Barely had our interview with this source ended that the Jordanian monarch issued a statement rejecting what he termed “the illusion of an alternative state [for Palestine]”, and suggesting that those advocating this idea were bent on sowing sedition. He said that he would have preferred to bring that subject up before leaving on his latest trip to the US, but decided to leave it until he returned, “so that no one would say that things changed after my trip to the US.” He added: “Whenever there is any serious efforts in the peace process, the illusion of the alternative state crops up again, as though peace has to come at Jordan's expense. Our position is clear and what we say behind closed doors and what we say before the world are exactly the same.”
King Abdullah maintained that a certain movement deliberately raised the subject of the alternative Palestinian state with certain nefarious intentions in mind. “We know how this has been working for 15 years or more. It begins in spring, with the same group who start to incite alarm among Jordanian society so that by the time summer arrives people are in a panic and I have to reassure them through a speech or newspaper interview. This year, unfortunately, the talk about the so-called alternative nation began early.”
Perhaps the most pro-Israeli view was expressed by Leslie Gelb, president emeritus of the Council on Foreign Relations, although he would describe himself as being frank and objective. “I believe in the need for the two state solution. As an American Jew, I believe that there should be a Palestinian state with its capital in East Jerusalem and that the people there should live in peace. There is an initiative out there. But I do not think that it has much support and, therefore, it is not the right initiative. Also, while the US has criticised settlement expansion it has not exerted the necessary degree of pressure on that matter. During the time when I worked at the Pentagon, we pushed for the two-state solution. But we should not forget that in the mind of every Jew there is the fear of returning to 5,000 years of wilderness not to mention the murder of six million (referring to the Holocaust) Jews. The Jews will not accept any settlement that does not include the recognition of a state for the Jews. Everything else is negotiable.”
The US administration officially reiterated its support for the Israeli demand for recognition of the Jewishness of Israel in advance of Netanyahu's visit. On 19 February, State Department spokesperson Mary Harf said: “I believe the president has said many times that we support Israel as a Jewish state.” She referred, for example, to Obama's speech to the UN General Assembly on 24 September last year, and then added: “The US will not relinquish its commitment to the security of Israel and our support for its existence as a Jewish state.”

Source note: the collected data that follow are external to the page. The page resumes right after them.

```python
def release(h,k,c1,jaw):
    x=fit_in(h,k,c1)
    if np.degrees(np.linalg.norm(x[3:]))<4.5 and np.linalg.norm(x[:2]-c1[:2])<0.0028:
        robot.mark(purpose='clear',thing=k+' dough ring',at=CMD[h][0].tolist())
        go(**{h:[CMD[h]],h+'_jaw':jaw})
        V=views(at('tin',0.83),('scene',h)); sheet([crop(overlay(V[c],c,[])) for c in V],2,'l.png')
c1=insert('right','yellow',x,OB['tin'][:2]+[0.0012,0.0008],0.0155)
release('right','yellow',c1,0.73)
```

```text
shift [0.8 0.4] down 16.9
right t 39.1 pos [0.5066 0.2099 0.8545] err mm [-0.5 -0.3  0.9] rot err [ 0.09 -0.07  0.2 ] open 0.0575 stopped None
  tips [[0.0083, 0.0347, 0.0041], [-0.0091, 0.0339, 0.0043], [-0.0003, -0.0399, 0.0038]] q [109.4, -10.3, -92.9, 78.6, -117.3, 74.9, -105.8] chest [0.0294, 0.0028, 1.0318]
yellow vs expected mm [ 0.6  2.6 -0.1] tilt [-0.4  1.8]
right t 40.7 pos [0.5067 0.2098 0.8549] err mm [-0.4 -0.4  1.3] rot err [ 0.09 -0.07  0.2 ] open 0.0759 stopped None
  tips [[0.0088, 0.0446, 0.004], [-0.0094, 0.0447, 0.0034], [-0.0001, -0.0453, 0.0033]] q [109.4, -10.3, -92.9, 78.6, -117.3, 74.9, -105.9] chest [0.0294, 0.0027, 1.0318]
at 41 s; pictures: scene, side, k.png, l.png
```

According to our sources, even if the two sides reach a framework agreement, the final touches on the negotiating tracks will be effected by other developments, not least of which would be developments in Iranian-US relations, which have been a subject of prime importance in US-Israeli relations. Then there remains the effort behind the scenes as to the alternative plan to export the borders of the conflict with Palestine and the rest of the Palestinians themselves. Indeed, the question of how this would affect the bartering that will begin if the Palestinian Authority collapses due to European pressures, which link what the EU pays to the PA with progress on a peace agreement with Israel by next year. In sum, all signs point to further complications that will be easy for the Obama administration to manipulate as it sees fit.